Polisi Sukoharjo Ubah Mobil Pribadi Jadi Ambulans Gratis, Aksi Humanis Tuai Apresiasi
Sukoharjo – Aksi kemanusiaan yang dilakukan seorang anggota kepolisian di Kabupaten Sukoharjo, Jawa Tengah, menjadi sorotan publik dan ramai diperbincangkan di media sosial. Sosok tersebut adalah Aipda Wirawan Setiadi, anggota Polsek Gatak Polres Sukoharjo, yang mengabdikan diri dengan mengubah mobil pribadinya menjadi ambulans gratis bagi masyarakat.

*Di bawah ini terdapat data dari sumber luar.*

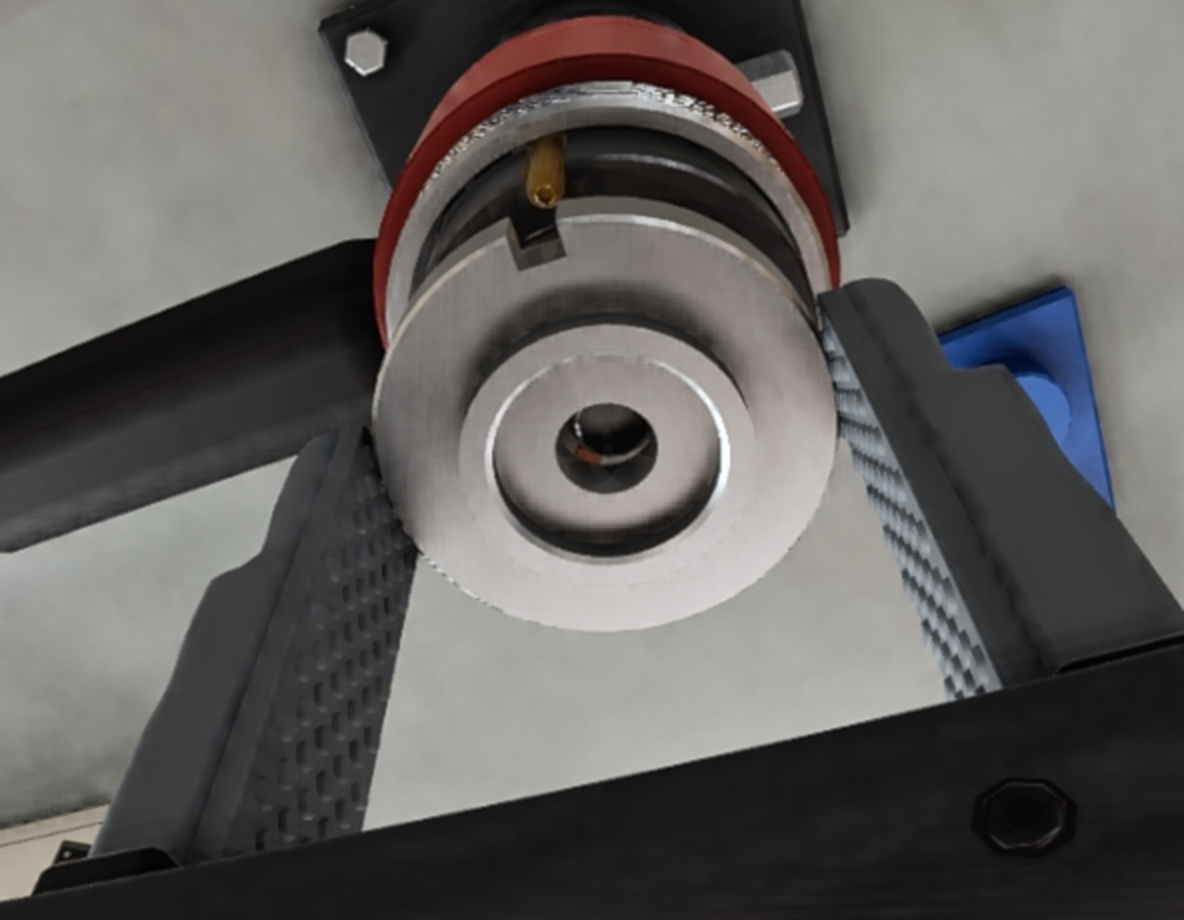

Langkah sosial tersebut telah dijalankan sejak 2016 atau sekitar sembilan tahun terakhir. Di tengah kesibukannya sebagai aparat penegak hukum, Wirawan tetap menyisihkan waktu untuk memberikan layanan kemanusiaan kepada warga yang membutuhkan.
Melalui komunitas Saber (Sedekah Berjamaah), pria yang akrab disapa Lek Wir ini bersama relawan mengoperasikan ambulans berbasis kendaraan pribadi yang telah dimodifikasi. Layanan tersebut diberikan secara cuma-cuma, mulai dari pengantaran pasien ke rumah sakit, evakuasi korban kecelakaan, hingga pengantaran jenazah ke tempat pemakaman.
“Dulu hanya punya satu ambulans dan satu armada rescue. Alhamdulillah, sekarang sudah berkembang menjadi empat ambulans dan dua armada rescue,” ujar Wirawan, Jumat (3/4/2026).
Tak hanya menyediakan layanan ambulans, Lek Wir juga aktif menjalankan berbagai program sosial lainnya. Ia rutin menggelar kegiatan sedekah makan setiap Kamis dan Jumat, yang menyasar panti asuhan serta masjid di wilayah Sukoharjo.
“Setiap Kamis kami berbagi untuk anak yatim yang berpuasa. Sedangkan Jumat, kami berbagi kepada jemaah masjid untuk salat Jumat,” tuturnya.
Selain itu, komunitas Saber juga menyediakan layanan home care bagi pasien duafa yang tidak tercover BPJS, layanan memandikan jenazah, hingga pembinaan anak yatim piatu. Saat ini, terdapat tiga keluarga binaan yang mendapatkan pendampingan, mulai dari santunan hingga jaminan pendidikan.
“Kami bina dengan memberikan santunan, dan untuk pendidikan insyaallah kami tanggung hingga kuliah,” jelasnya.
Wirawan menegaskan, seluruh kegiatan yang dijalankan murni dilandasi semangat kemanusiaan dan pengabdian kepada masyarakat. Baginya, aksi sosial tersebut merupakan bagian dari implementasi tugas kepolisian dalam memberikan pelayanan, perlindungan, dan kehadiran nyata di tengah masyarakat.
“Semua ini kami lakukan untuk kemanusiaan, agar bisa lebih bermanfaat bagi sesama,” tegasnya.